No dia do crime, Márcio dirigia seu carro e voltava para casa quando começou a ser seguido por policiais. Ele tentou escapar, mas vários tiros foram disparados e ele foi atingido na nuca. O espanhol não resistiu aos ferimentos e morreu. Renata não foi baleada. O empresário espanhol Márcio Perez Santana, 41 anos, foi morto em setembro (Foto: Reprodução) No dia seguinte ao crime, ela prestou depoimento na 1ª DH Atlântico, divisão do Departamento de Homicídio e Proteção à Pessoa (DHPP). Ela foi ouvida pela delegada Marta Karine Menezes de Aguiar.

Renata disse que conheceu Márcio nas redes sociais e que eles namoraram por três meses. O casal terminou pela diferença de idade e pelo fato de ele ter dois filhos, mas os dois ainda eram amigos.

Naquela noite, Márcio buscou Renata na casa dela. Eles seguiram para um food truck no Imbuí e, depois, voltaram para a casa de Márcio pela Avenida Paralela. Durante o percurso, a vendedora disse que não percebeu se eles estavam sendo seguidos.

Renata contou à polícia ainda que, quando o Palio chegou à casa de Márcio, na Rua Gaspar da Silva Cunha, em Armação, dois homens chegaram atirando – ela ainda não sabia que eram PMs e que estavam numa viatura.

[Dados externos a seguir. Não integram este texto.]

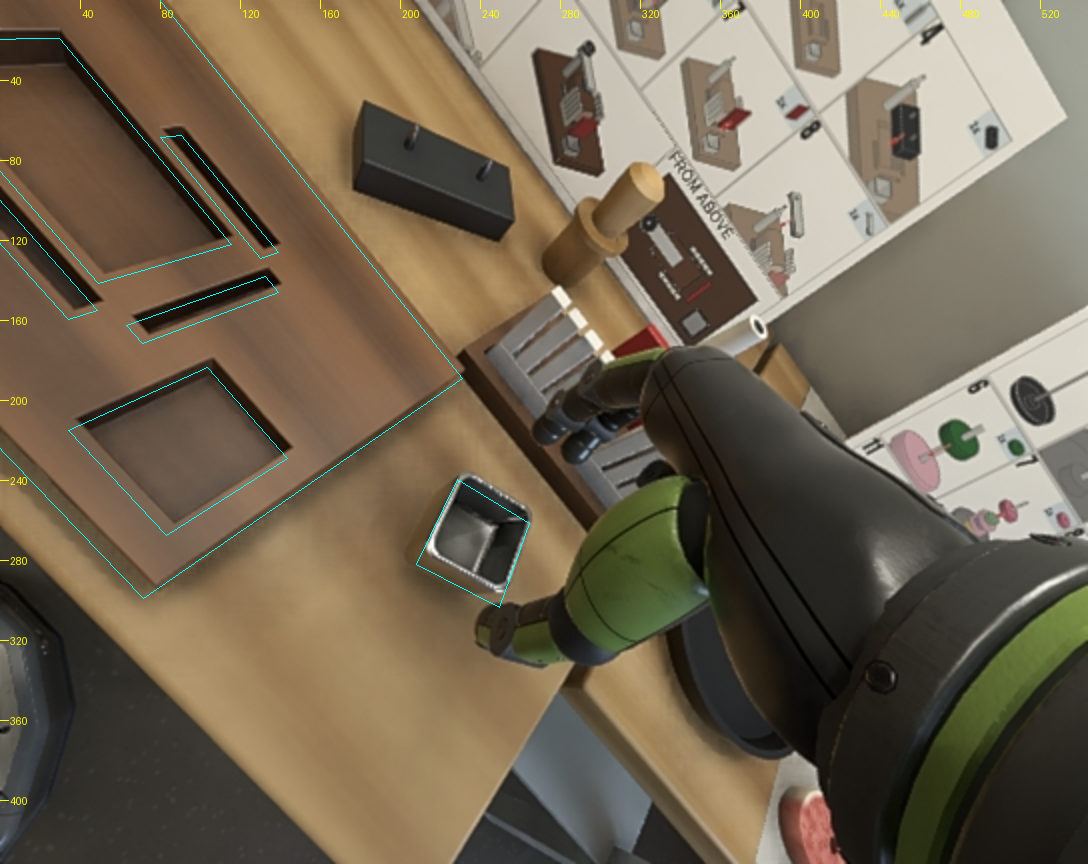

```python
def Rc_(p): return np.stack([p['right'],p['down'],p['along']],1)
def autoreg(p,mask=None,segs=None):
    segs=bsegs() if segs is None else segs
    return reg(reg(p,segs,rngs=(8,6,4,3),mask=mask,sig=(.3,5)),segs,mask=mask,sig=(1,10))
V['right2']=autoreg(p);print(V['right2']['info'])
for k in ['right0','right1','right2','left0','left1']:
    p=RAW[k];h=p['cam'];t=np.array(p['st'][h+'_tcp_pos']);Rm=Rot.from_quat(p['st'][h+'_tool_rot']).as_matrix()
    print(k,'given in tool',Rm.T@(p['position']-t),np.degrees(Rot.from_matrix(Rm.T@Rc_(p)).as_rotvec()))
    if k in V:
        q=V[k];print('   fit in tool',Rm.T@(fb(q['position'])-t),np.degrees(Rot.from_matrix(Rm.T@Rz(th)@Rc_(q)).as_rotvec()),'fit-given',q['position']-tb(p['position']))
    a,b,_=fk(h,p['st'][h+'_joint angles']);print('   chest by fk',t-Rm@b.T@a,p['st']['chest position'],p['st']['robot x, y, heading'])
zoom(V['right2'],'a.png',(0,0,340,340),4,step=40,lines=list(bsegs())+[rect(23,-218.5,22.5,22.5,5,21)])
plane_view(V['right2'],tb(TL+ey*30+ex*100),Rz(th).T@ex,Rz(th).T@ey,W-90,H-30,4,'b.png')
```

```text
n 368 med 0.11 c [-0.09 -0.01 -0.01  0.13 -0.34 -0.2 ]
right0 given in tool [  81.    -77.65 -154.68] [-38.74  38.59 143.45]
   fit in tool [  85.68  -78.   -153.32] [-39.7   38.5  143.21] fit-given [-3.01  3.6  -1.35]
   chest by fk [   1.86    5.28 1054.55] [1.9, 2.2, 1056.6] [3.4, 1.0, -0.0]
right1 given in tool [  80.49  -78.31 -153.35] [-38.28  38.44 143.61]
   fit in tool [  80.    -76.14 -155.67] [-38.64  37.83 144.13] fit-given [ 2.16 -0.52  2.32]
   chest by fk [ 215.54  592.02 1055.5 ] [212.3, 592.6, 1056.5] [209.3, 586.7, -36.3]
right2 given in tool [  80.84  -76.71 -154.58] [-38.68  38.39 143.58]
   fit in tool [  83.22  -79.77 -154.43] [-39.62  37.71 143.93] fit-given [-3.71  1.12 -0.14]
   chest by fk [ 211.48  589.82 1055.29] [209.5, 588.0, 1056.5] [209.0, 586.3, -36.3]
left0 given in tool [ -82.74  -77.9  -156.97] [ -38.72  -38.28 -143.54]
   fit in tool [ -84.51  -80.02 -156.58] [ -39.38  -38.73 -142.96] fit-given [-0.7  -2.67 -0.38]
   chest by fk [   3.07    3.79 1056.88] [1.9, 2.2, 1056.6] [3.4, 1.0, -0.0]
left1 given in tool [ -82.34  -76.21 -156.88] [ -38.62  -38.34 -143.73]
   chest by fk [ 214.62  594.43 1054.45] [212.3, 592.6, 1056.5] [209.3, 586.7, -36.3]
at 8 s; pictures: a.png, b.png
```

“Ao se aproximar do portão da residência, Márcio deu passagem para um veículo, que seguia logo atrás. O veículo estava sem sinalização sonora, nem iluminação, com farol baixo. A rua estava escura. O carro parou logo atrás, abriram as portas e os indivíduos saíram do veículo, que estava com as luzes apagadas, e já iniciaram disparos de arma de fogo, gritando: ‘Sai, sai, sai’. Márcio chegou a dizer: ‘Eta porra’ e acelerou o veículo. Os indivíduos adentraram no veículo e iniciaram uma perseguição, sem ligar as luzes do carro e nem se identificaram como policiais. Márcio tentava correr para se proteger, mas os tiros pareciam uma ‘pipoqueira’”, diz outro trecho do inquérito policial.

Renata contou que, para se proteger dos disparos, se abaixou no banco com as mãos na cabeça. Márcio dirigiu pouco tempo e, ao chegar na rua principal (Avenida Simon Bolívar), próximo a um posto de gasolina, ainda tentou olhar para trás para ver o que estava acontecendo até perder o controle do veículo e bater no canteiro central.

Ainda segundo a vendedora, os PMs continuaram atirando, inclusive, com o carro já parado. Eles mandaram que ela saísse do carro. “A depoente saiu pela janela e se jogou no chão, dizendo a todo o tempo: ‘Nós somos pessoas de bem, não fizemos nada e estávamos no Imbuí comprando um temaki’”, aponta o relato.

Renata disse que só percebeu que os autores dos disparam eram policiais quando pôs a cabeça para fora do veículo. Nesse momento, chegaram dois homens numa motocicleta, e um dos policiais perguntava para os ocupantes da moto: “É esse aí, é esse aí?... Mas não era um Palio?”.

Renata explicou que Márcio morava perto, e os PMs quiseram saber por que eles não pararam. Ela disse: “Vocês atiraram”. Segundo o que contou à polícia, os ocupantes da motocicleta davam a entender que um relógio teria sido roubado e sumiram em seguida. Márcio foi socorrido para a Upa do Marback, mas não resistiu.

Ela ainda negou que tivesse envolvimento amoroso com algum policial.